This proposal is purely additive and introduces new API surface. It does not modify or deprecate any existing Swift APIs, so there is no impact on source compatibility.

## ABI compatibility

This proposal is purely an extension of the Swift ecosystem which can be implemented as a package without any ABI support from the language runtime or standard library. It does not change any existing ABI.

## Implications on adoption

The `HTTPClient` protocol is distributed as a Swift package and does not require ABI support from the language runtime. Library authors can adopt the protocol without coupling to specific implementations, and adding conformance to a type is ABI-additive. A library that accepts `some HTTPClient` does not impose any deployment constraints on its users beyond the package version. Adopting the protocol in a library can be un-adopted later without breaking source or ABI compatibility for users of that library.

## Future directions

### URLClient abstraction

`HTTPClient` focuses exclusively on HTTP/HTTPS. A `URLClient` protocol could be built on top to support additional URL schemes (file://, data://, custom schemes), keeping `HTTPClient` focused on its core domain.

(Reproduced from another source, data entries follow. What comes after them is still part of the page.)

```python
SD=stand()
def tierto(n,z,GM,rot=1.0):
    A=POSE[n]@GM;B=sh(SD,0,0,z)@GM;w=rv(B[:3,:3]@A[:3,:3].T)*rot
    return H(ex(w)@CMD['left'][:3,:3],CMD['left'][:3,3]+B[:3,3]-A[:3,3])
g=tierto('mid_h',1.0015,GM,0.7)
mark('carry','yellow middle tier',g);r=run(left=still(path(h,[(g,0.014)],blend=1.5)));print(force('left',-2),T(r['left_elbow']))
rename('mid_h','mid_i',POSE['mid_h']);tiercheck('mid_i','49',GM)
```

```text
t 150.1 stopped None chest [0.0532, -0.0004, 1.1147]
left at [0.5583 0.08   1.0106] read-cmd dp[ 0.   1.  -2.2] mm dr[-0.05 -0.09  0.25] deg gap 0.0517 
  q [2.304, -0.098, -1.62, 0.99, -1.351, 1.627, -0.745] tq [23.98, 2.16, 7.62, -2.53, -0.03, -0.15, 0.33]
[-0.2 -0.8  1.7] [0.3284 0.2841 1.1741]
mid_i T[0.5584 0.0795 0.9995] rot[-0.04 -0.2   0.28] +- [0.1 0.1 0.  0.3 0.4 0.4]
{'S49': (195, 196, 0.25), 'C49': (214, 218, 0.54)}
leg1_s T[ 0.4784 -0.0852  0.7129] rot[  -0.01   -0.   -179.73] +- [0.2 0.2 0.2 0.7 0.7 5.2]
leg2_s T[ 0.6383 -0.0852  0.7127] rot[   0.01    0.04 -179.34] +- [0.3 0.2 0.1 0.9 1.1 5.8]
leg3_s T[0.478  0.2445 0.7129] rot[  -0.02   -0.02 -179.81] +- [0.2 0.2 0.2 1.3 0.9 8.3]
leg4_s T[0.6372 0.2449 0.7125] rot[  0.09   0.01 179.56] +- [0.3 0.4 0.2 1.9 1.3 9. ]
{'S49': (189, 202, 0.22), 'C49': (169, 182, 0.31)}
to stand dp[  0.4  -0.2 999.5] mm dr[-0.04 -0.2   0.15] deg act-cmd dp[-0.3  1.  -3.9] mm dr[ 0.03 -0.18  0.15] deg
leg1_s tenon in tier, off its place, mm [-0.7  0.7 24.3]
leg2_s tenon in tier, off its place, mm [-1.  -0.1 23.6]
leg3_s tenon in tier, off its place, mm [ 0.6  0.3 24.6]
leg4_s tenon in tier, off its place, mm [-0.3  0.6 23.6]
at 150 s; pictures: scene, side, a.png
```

### Background transfer API

Background URLSession supports system-scheduled uploads, downloads, and media asset downloads. The current streaming-based design is not suited for file-based background transfers. A manifest-based bulk transfer API could complement `HTTPClient` by managing uploads and downloads both in-process and out-of-process.

### WebSocket support

WebSocket connections upgrade from HTTP but have significantly different semantics. A separate `WebSocketClient` protocol could share some abstractions with `HTTPClient` while providing message-oriented framing.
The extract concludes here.